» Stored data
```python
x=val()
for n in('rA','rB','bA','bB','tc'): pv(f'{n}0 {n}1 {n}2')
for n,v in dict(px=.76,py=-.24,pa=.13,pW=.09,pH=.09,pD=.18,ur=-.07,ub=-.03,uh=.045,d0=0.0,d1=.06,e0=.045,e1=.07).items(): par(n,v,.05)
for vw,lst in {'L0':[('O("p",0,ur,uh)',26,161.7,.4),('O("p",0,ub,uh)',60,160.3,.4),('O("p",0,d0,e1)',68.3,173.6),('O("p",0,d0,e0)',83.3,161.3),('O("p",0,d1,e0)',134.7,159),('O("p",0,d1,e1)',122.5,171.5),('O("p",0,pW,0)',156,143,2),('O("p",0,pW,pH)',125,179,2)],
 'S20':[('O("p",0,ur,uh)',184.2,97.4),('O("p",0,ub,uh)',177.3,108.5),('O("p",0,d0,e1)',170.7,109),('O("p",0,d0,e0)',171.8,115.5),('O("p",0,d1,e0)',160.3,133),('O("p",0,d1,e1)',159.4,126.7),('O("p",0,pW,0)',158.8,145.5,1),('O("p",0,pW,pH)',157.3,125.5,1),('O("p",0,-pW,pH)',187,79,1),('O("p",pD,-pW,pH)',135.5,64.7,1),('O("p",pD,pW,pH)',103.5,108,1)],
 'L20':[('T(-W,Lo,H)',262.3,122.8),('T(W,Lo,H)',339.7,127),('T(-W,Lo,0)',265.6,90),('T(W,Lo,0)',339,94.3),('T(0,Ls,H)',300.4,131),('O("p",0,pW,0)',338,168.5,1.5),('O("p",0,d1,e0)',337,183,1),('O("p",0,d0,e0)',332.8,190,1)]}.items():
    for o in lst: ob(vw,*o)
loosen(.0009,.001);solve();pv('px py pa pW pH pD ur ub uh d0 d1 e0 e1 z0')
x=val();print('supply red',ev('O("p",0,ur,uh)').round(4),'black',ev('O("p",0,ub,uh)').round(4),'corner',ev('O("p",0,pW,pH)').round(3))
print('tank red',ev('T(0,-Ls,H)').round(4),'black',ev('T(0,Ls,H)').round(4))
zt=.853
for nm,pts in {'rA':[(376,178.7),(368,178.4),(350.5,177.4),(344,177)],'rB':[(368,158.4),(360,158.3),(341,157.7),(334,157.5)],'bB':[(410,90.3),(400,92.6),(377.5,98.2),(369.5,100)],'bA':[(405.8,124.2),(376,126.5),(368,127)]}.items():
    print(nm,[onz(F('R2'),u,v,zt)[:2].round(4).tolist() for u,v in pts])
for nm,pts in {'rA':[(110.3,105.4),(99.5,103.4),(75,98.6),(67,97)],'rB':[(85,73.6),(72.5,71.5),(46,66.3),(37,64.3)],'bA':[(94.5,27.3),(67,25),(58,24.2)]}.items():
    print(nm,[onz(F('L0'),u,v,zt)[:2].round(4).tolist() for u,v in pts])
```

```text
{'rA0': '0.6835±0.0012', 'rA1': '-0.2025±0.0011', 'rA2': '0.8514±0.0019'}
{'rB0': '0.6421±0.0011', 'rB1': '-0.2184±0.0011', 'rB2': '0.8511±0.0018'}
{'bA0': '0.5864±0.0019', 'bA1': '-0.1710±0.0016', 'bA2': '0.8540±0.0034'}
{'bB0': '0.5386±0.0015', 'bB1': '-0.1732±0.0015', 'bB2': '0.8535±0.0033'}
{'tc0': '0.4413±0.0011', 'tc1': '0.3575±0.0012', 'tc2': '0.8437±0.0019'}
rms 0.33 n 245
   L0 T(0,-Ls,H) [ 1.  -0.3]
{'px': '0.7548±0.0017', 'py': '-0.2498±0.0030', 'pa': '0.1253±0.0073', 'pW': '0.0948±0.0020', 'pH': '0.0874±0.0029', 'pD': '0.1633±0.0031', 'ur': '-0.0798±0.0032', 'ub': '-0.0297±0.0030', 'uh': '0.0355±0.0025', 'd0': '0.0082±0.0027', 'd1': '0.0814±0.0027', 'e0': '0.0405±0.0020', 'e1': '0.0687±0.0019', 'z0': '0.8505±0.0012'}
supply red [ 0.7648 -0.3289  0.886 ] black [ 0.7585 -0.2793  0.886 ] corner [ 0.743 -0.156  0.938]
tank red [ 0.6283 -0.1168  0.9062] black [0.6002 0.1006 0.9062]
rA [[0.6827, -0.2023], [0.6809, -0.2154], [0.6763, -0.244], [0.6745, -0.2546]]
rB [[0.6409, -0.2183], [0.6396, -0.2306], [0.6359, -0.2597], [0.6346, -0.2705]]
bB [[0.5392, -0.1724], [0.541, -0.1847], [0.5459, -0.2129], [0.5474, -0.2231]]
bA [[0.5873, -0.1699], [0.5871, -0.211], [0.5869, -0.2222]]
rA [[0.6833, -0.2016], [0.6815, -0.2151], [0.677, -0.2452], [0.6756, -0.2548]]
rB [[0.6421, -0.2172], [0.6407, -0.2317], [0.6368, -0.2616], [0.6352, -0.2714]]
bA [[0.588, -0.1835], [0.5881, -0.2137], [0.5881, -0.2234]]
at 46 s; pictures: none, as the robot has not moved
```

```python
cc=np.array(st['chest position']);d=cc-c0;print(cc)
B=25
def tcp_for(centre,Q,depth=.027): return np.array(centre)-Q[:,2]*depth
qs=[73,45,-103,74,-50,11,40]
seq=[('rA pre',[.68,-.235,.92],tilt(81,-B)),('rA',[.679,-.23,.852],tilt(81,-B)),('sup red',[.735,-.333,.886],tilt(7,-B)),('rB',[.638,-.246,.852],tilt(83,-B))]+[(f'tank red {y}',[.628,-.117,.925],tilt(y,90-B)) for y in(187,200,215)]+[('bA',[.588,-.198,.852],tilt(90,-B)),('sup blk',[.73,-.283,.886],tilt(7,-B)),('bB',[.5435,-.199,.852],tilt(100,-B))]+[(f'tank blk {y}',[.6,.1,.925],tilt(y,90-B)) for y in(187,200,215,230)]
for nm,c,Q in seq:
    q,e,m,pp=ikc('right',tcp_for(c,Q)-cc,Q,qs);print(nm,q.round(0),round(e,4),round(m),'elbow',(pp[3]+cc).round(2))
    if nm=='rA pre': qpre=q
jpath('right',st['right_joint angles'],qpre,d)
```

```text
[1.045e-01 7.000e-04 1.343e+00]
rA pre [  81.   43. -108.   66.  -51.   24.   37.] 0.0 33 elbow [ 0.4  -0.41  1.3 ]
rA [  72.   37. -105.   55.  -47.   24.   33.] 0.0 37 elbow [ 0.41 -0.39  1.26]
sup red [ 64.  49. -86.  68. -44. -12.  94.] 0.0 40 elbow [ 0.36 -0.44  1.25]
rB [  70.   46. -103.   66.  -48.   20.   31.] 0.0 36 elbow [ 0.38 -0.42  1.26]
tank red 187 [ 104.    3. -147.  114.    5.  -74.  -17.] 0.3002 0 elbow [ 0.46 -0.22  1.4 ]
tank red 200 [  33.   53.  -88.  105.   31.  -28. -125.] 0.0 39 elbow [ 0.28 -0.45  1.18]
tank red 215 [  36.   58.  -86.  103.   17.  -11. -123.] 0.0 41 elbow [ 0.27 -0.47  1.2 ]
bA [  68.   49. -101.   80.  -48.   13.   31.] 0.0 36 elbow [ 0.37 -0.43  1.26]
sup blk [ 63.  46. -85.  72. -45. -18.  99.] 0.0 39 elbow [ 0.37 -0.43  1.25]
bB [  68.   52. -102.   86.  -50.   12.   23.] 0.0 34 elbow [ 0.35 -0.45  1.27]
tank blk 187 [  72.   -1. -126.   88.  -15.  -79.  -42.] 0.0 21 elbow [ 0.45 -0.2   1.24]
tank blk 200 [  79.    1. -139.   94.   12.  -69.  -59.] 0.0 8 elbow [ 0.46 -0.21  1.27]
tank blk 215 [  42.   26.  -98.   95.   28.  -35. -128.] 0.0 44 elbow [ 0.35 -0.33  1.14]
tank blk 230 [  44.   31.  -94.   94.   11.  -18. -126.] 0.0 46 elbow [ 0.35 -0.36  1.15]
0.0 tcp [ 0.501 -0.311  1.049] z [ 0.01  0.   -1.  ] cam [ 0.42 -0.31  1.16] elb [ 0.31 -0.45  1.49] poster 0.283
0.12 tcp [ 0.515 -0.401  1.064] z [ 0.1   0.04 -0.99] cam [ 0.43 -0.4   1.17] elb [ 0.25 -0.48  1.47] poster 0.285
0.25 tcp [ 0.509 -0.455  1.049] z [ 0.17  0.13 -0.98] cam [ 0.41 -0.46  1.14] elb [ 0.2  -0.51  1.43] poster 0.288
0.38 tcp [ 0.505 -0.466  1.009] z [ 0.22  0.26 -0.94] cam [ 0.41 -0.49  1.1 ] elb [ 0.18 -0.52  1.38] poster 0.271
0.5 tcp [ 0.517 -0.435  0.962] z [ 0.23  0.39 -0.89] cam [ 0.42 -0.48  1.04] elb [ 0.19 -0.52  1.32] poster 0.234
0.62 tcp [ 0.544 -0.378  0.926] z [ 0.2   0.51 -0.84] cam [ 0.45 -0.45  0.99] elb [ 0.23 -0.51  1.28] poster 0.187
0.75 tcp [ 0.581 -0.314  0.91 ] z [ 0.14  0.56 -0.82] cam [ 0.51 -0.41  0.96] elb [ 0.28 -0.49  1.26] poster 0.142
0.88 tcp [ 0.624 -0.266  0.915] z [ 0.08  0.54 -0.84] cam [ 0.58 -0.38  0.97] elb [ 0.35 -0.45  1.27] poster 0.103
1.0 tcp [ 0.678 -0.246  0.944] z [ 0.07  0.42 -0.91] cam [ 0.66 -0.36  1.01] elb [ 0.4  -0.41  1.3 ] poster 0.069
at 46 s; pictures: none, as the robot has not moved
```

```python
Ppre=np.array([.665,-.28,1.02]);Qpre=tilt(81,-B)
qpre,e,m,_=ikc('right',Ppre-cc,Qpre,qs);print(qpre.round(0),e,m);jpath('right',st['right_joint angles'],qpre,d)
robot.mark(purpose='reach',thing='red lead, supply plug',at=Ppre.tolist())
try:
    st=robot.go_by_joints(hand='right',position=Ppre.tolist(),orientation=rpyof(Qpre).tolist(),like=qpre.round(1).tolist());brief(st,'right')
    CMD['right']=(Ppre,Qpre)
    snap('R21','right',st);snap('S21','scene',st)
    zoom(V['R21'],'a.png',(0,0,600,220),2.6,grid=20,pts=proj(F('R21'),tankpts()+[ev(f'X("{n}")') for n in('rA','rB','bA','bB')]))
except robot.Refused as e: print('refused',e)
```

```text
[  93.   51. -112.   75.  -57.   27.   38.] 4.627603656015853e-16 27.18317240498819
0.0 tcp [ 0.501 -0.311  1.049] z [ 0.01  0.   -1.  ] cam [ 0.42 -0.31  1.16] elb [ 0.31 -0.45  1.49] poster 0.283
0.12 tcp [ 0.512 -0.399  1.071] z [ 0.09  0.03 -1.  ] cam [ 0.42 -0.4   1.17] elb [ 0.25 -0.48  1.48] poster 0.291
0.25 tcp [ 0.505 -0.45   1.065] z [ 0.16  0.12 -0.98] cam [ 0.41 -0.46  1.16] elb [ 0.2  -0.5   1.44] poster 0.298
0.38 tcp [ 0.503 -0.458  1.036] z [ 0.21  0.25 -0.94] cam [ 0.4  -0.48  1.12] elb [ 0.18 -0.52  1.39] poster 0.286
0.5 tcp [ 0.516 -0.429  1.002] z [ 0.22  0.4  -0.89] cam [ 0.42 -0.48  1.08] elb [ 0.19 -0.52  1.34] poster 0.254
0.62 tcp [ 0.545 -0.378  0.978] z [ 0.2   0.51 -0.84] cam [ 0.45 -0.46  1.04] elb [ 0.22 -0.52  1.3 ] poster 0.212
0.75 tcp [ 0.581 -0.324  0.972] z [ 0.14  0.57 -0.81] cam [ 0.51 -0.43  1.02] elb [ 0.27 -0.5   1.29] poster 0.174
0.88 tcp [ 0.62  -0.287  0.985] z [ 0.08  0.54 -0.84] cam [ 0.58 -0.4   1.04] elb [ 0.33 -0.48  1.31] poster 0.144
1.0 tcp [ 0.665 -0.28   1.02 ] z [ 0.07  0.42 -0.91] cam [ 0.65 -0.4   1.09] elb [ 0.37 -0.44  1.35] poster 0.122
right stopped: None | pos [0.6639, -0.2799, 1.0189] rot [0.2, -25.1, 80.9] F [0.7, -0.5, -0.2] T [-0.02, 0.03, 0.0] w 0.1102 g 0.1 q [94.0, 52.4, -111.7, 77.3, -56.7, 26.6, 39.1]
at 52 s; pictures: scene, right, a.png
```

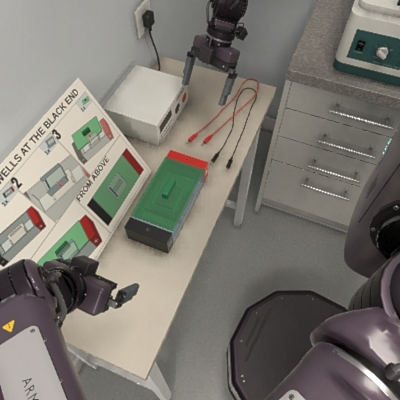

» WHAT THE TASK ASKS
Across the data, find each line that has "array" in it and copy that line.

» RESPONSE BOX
cc=np.array(st['chest position']);d=cc-c0;print(cc)
def tcp_for(centre,Q,depth=.027): return np.array(centre)-Q[:,2]*depth
Ppre=np.array([.665,-.28,1.02]);Qpre=tilt(81,-B)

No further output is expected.